SURGICAL RISK INCREASES WITH

  • Smoking.
  • Poor nutrition.
  • Chronic disease, especially: rheumatic fever with rheumatic heart disease; heart or blood disease; hypertension; or alcoholism.
  • Use of drugs such as: antihypertensives; muscle relaxants; tranquilizers; sleep inducers; insulin; sedatives; beta-adrenergic blockers; or cortisone.
  • Use of mind-altering drugs, including: narcotics; psychedelics; hallucinogens; marijuana; sedatives; hypnotics; or cocaine.

What To Expect

WHO OPERATES-Dentist or oral surgeon.

WHERE PERFORMED-Hospital, outpatient surgical facility or dentist's or oral surgeon's office.

DIAGNOSTIC TESTS

  • Before surgery: Blood and urine studies; x-rays of mouth.
  • After surgery: Blood studies.

ANESTHESIA

  • Local anesthesia by injection.
  • General anesthesia (sometimes) by injection and inhalation with an airway tube placed in the windpipe.

DESCRIPTION OF OPERATION

  • For impacted teeth, the gum is incised over the tooth to be removed.
  • For all extractions, the tooth is grasped with special instruments, rotated and elevated from the surrounding gum and bone.
  • A gauze sponge is packed into the space left by the extracted tooth.
  • Sometimes, sutures are used to close the gum edges. They usually come out by themselves, but may need removal in 3 or 4 days after surgery.

POSSIBLE COMPLICATIONS-Excessive bleeding or surgical-wound infection.

AVERAGE HOSPITAL STAY-0 to 1 day.

PROBABLE OUTCOME-Expect complete healing without complications. Allow about 3 weeks for recovery from surgery.


Postoperative Care

GENERAL MEASURES

  • Do not smoke or use drinking straws for the next 24 hours.
  • Keep your mouth closed firmly on the gauze sponge. Don't spit.
  • Change the gauze sponge about every 30 minutes if it becomes soaked with blood. If not, leave it in place for about 3 to 4 hours after surgery.
  • Use ice to relieve pain. Apply an ice pack for 10 minutes at a time every hour for 12 hours after surgery.
  • Beginning 24 hours after surgery, rinse your mouth gently as needed with a solution of 1/2 teaspoon of salt in 8 oz. lukewarm water.

† You may use non--prescription drugs, such as acetaminophen, for minor pain.

ACTIVITY--Rest quietly at home for 24 hours after surgery, then resume limited activity for 1 or 2 days. Then, no restrictions.

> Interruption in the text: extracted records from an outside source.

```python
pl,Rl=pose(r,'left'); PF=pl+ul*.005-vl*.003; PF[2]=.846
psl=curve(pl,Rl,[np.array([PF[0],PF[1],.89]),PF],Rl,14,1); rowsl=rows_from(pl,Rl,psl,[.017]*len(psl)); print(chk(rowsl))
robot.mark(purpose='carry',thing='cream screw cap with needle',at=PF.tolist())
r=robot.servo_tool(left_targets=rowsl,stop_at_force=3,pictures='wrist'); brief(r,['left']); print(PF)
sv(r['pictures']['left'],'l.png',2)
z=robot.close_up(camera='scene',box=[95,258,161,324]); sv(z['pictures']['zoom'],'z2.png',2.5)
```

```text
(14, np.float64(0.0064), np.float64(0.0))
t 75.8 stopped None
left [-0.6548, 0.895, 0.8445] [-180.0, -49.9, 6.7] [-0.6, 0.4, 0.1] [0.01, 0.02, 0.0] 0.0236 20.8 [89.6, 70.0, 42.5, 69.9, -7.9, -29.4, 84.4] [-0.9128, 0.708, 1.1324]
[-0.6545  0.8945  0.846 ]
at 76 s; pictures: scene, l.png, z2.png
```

DIET--Soft or liquid diet (See Appendix) for 24 hours after surgery. Do not drink alcoholic beverages during this time.


Call Your Doctor If

† Nausea or vomiting begins.

  • Medication does not relieve pain.
  • Sutures drop out during the first 48 hours after surgery.
  • Excessive bleeding (one gauze sponge becoming deep red in 10 to 15 minutes) continues for more than 4 hours after surgery.
  • Pain, swelling, redness, drainage or bleeding increases in the surgical area.
  • Signs of infection begin: headache, muscle aches, dizziness or a general ill feeling and fever.